One year on from a violent crackdown by state actors and employers against Bangladeshi garment workers protesting for higher wages, 40,000 workers remain at risk of arrest due to repressive legal charges brought against them in the form of blank arrest warrants.
Fashion brands including H&M and Zara are refusing to protect workers’ basic rights in Bangladesh so an international campaign has launched, condemning the inaction of fashion brands and calling for 36 legal cases against worker groups and protesters to be dropped.
“Brands such as H&M and Zara have a responsibility to ensure that complaints against unnamed protesters cannot be used to intimidate workers and their representatives," says Anne Bienias, a lead campaigner for the Clean Clothes Campaign. “The refusal of brands to support union-backed wage demands despite extreme poverty, and their lack of willingness to get these cases dropped, is illustrative of who profits from the status quo and who doesn’t. Brands clearly do.”
The Clean Clothes Campaign has linked 45 fashion brands to suppliers who filed charges in 36 cases against garment workers in Bangladesh and have been pushing these brands to ensure the cases are dropped for the past year. While some brands have taken initial steps to ensure suppliers drop false allegations, a year on, all brands and suppliers have failed to follow through and not a single case has been cleared.
The Clean Clothes Campaign’s tracker shows which brands are linked to the outstanding warrants - including H&M, Zara, Next, Matalan, Levi’s, Bestseller and more. Campaigners hope this tool will shed light on the complicity of the industry and ensure brands follow through with suppliers to ensure charges are fully dropped.
The launch of this new coordinated effort to apply pressure on brands comes on the anniversary of last year’s widespread wage protests in Bangladesh. Police and the military cracked down on protesting workers who showed their dissatisfaction over the disappointing outcome of the long-awaited minimum wage negotiations. As a result of the violent police response against protesters, 4 workers lost their lives, hundreds were severely injured, and 131 were arrested.
The 36 largely baseless criminal cases are held against 40,000 ‘unnamed individuals’. Labour representatives are warning these blank arrest warrants could be used against any workers who raise concerns with factory bosses, or as a tool for settling personal or political grievances.
“In an industry where union repression is rife, getting the cases dropped is just a first but very necessary step on the way to an industry in which workers can live a decent life off their wages and in which barriers to freedom of association are taken down,” says Kalpona Akter, president of the Bangladesh Garment & Industrial Workers Federation. “We won’t live in fear.

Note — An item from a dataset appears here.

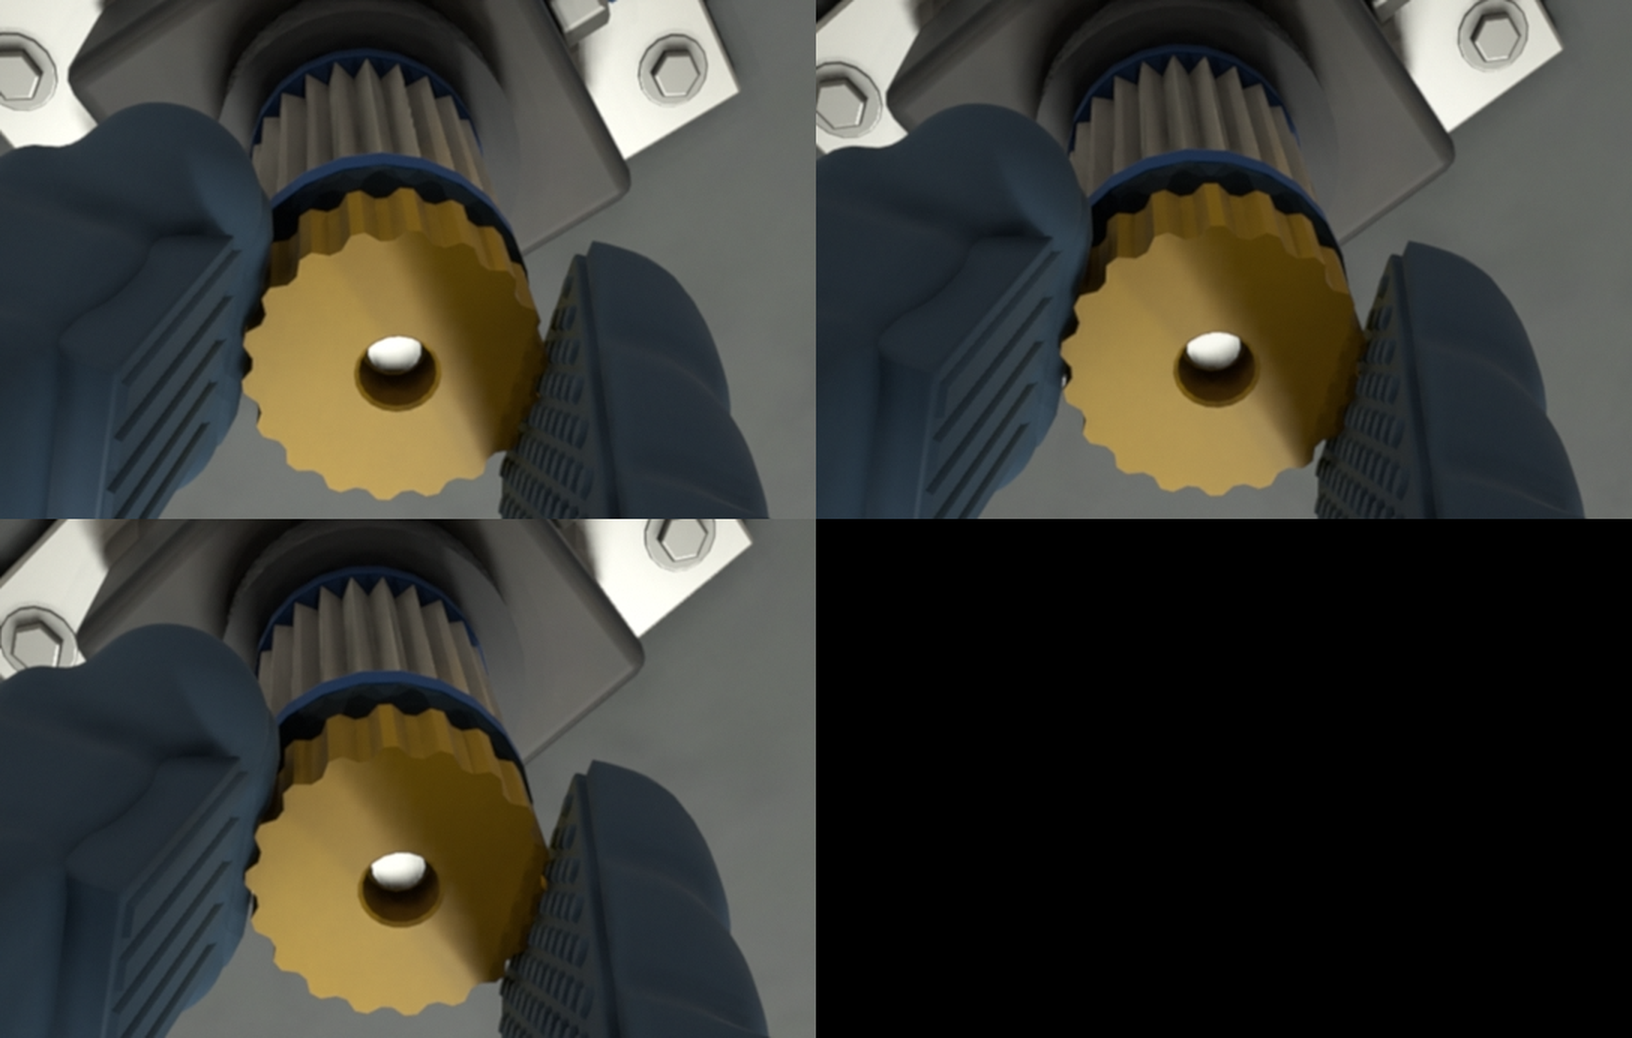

We are calling for living wages that support our families.”
Workers and trade unions in Bangladesh have put forward a list of priorities to the interim government led by Dr Yunus, which prominently includes the request to issue an executive order to have all the politically motivated legal charges being brought against workers for participation in the wage protests in 2023 dropped at once. Unions are encouraging the brands to support this ask.
TRANSPARENCY: THIS IS A REJIGGED CLEAN CLOTHES CAMPAIGN PRESS RELEASE.